ARID ABDICATION
Featured Fiction
// Iain Angus

PT.1


Gecko-Man crept slowly between cacti. The night had cooled. The stars twinkled bravely as the new moon hid in the shadow of the earth. Gecko-Man remained blissfully ignorant of everything but the small blister beetle he stalked between the cacti. It had the head of an ant and a long, thin body more reminiscent of a wasp than a beetle. Gecko-man pounced. He caught it in his hands, shoved it in his mouth, and crunched victoriously, then squealed and spat, clawing at his mouth and tongue.

“Oh Jesus! Jesus! Jesus! What the fuck?” The spitting slowed, then stopped.

“Beetles again. For Christ's sake, can’t you at least eat normal food? Would it fucking kill you to hunt a cheeseburger?” the figure yelled into the night.

The creature that had moments ago been stalking now rose and looked around the desert.

“Ahh, Christ, not again.”

Torn dirty jeans hung from his legs in tatters, and what remained of his shirt shifted gentle in the cool desert breeze.

He looked around and brushed dirt from his torn jeans. In the distance, a coyote howled into the moonless night.

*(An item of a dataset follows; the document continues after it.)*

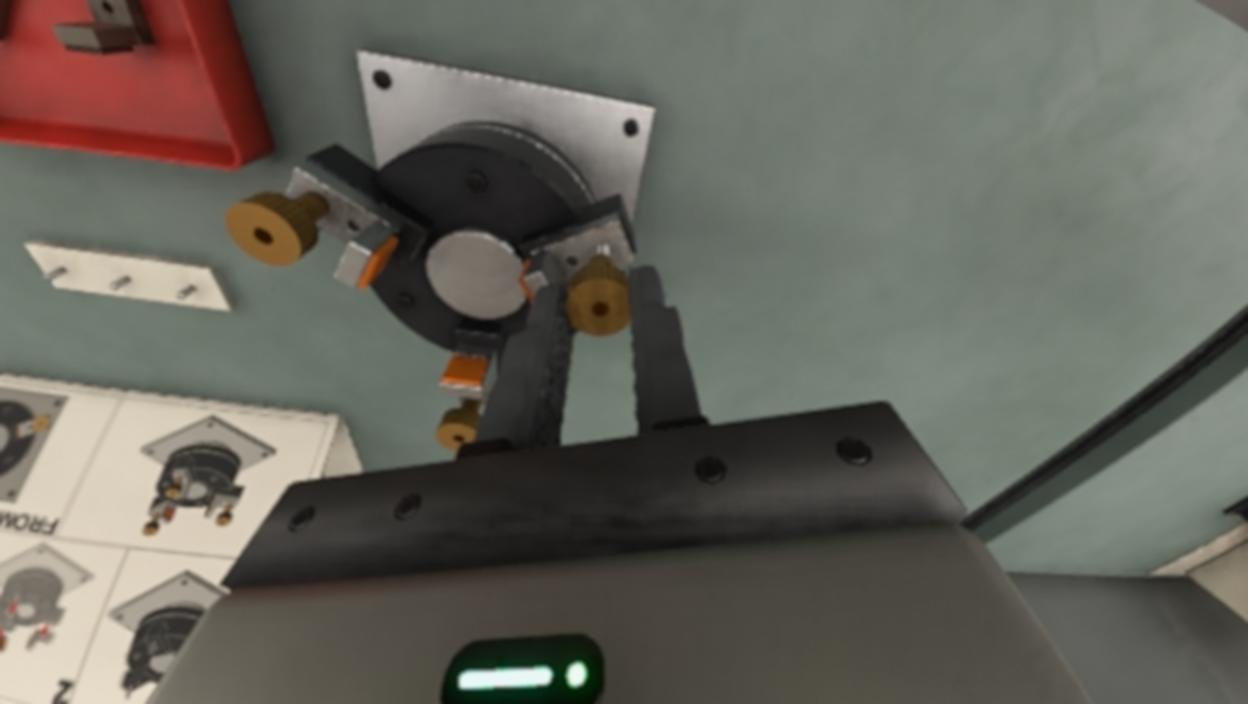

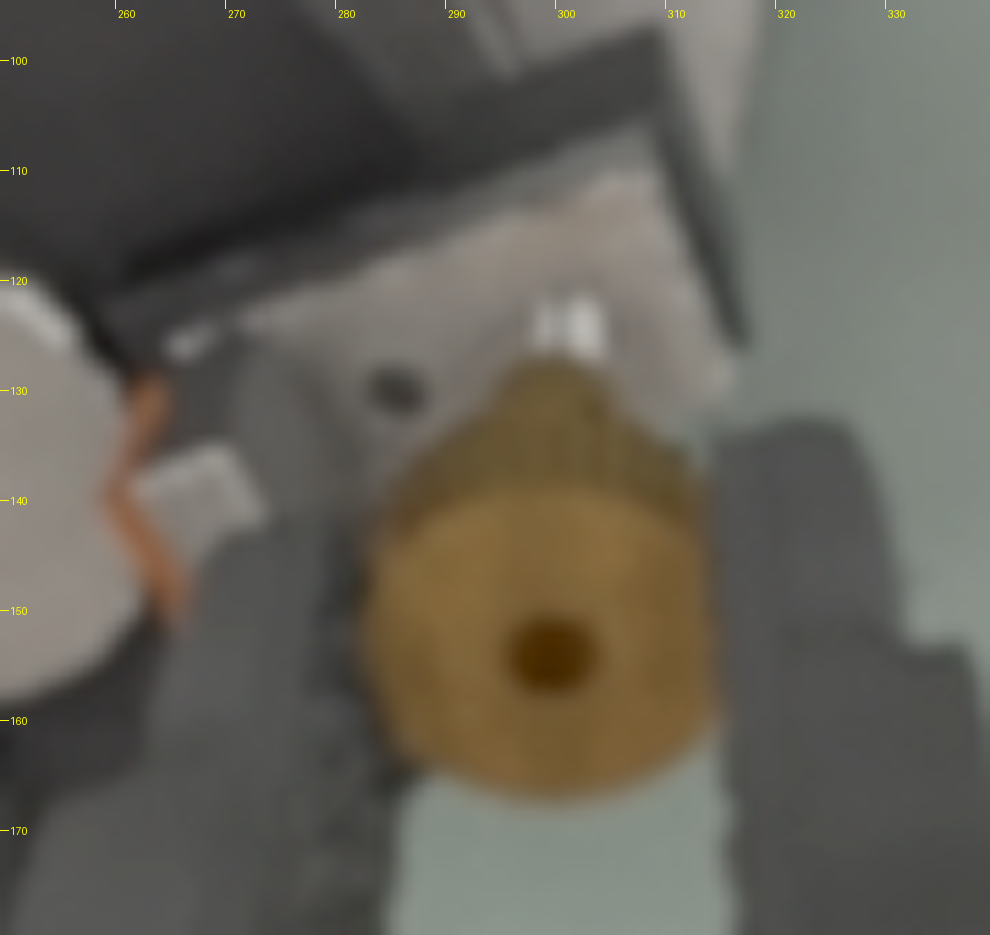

A hoot owl drifted soundlessly overhead in search of mice or lizards. Stan ducked involuntarily, then cursed himself. With one last look around, he started west.

• • •

“Look, Victoria, not just anyone becomes a member of the peyote hunters.” Greg was a typical spoiled Beverly Hills kid: big, blond, and dumb.

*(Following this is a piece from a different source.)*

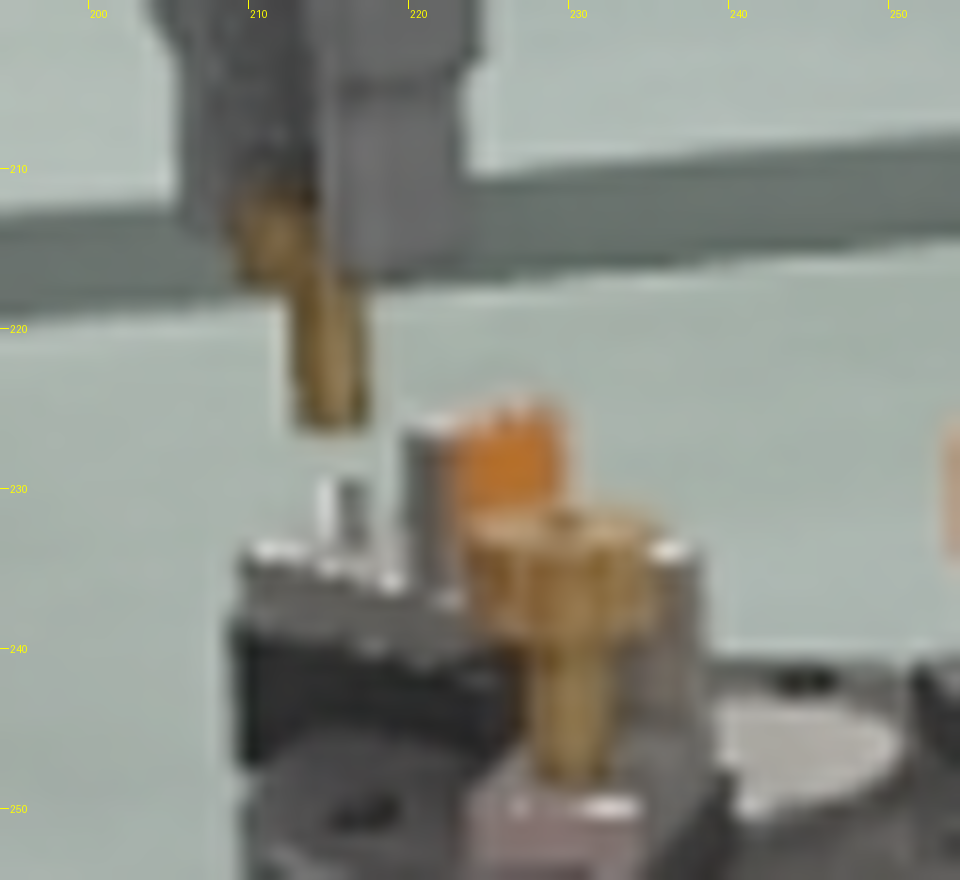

“Go fuck yourself, Greg. I’m not sucking your dick.”
“You wanna be a peyote hunter?” Greg unzipped his jeans.

“If you pull that out I’ma bite if off.”

“Look Vicki, I don’t make the rules. What kind of society would we be if we just went around breaking the rules whenever we saw fit?” Greg fell back onto the old sofa. Victoria had often wondered what had dragged it out here. It certainly wasn’t Greg or any of his lazy little gang.

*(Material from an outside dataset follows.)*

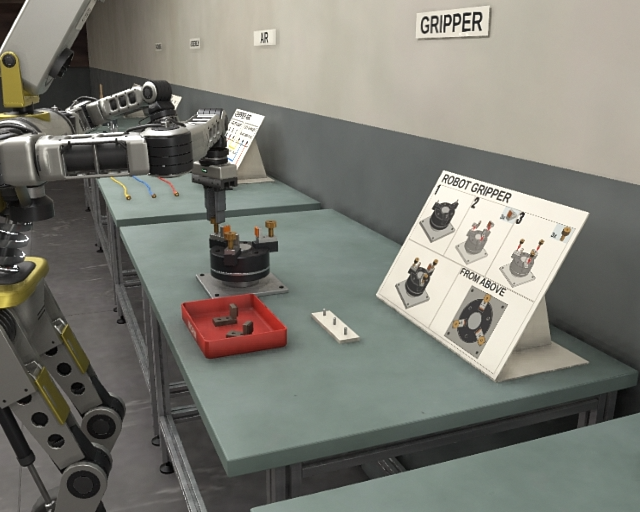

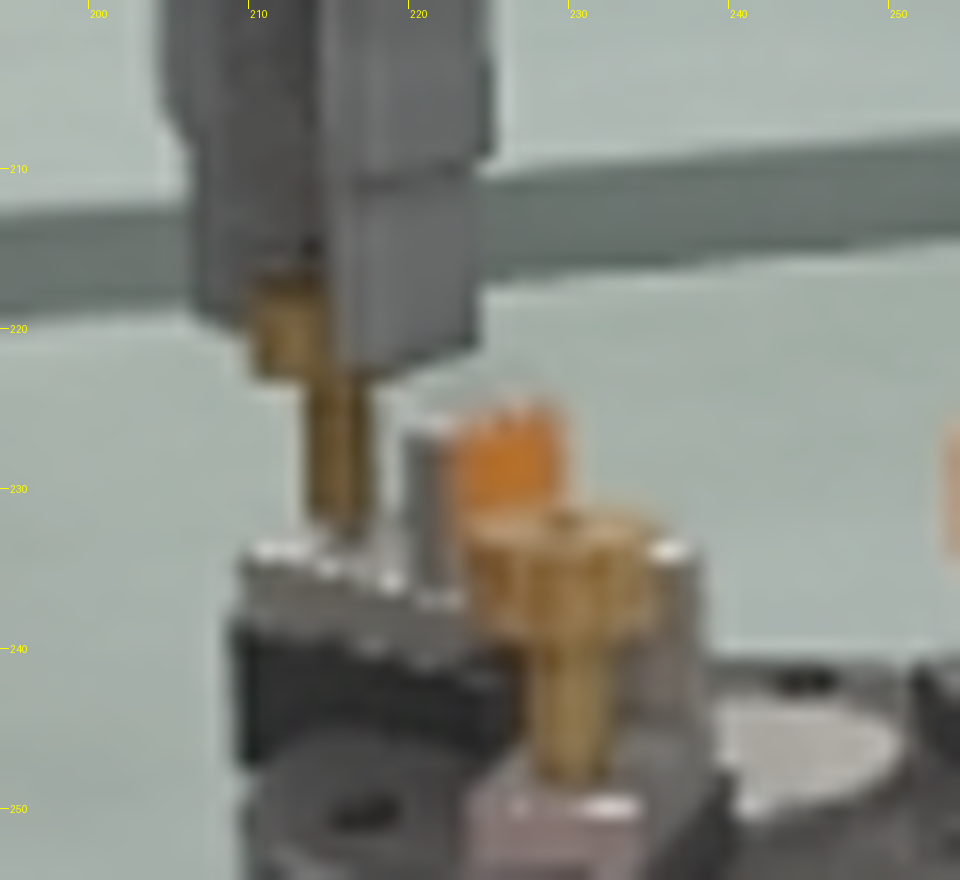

“You habitually take mescaline and trip out with the cacti; that is breaking not only the rules, but the law, so you can stuff your little initiation wet dream. My brother said I can be in so I’m in. Besides, you want me to tell him you tried to get me to give you head?

“Uhm, no that’s ok. I was just kidding, you’re in.” Greg smiled that big toothy smile of his. A smile that Vicki knew had landed him a boat load of pussy. It's not landing this pussy, she thought.

The desert was dark, a coyote howled in the distance. The small fire Greg had started when they arrived was dying.

“So how about a hit then?” Greg almost beamed at the prospect of getting high. Victoria pulled a vial out of her pocket and threw it at him.

“It’s liquid,” he said.

“Yep, best stuff in town, mi amigo. Daniel said to take it easy with it.”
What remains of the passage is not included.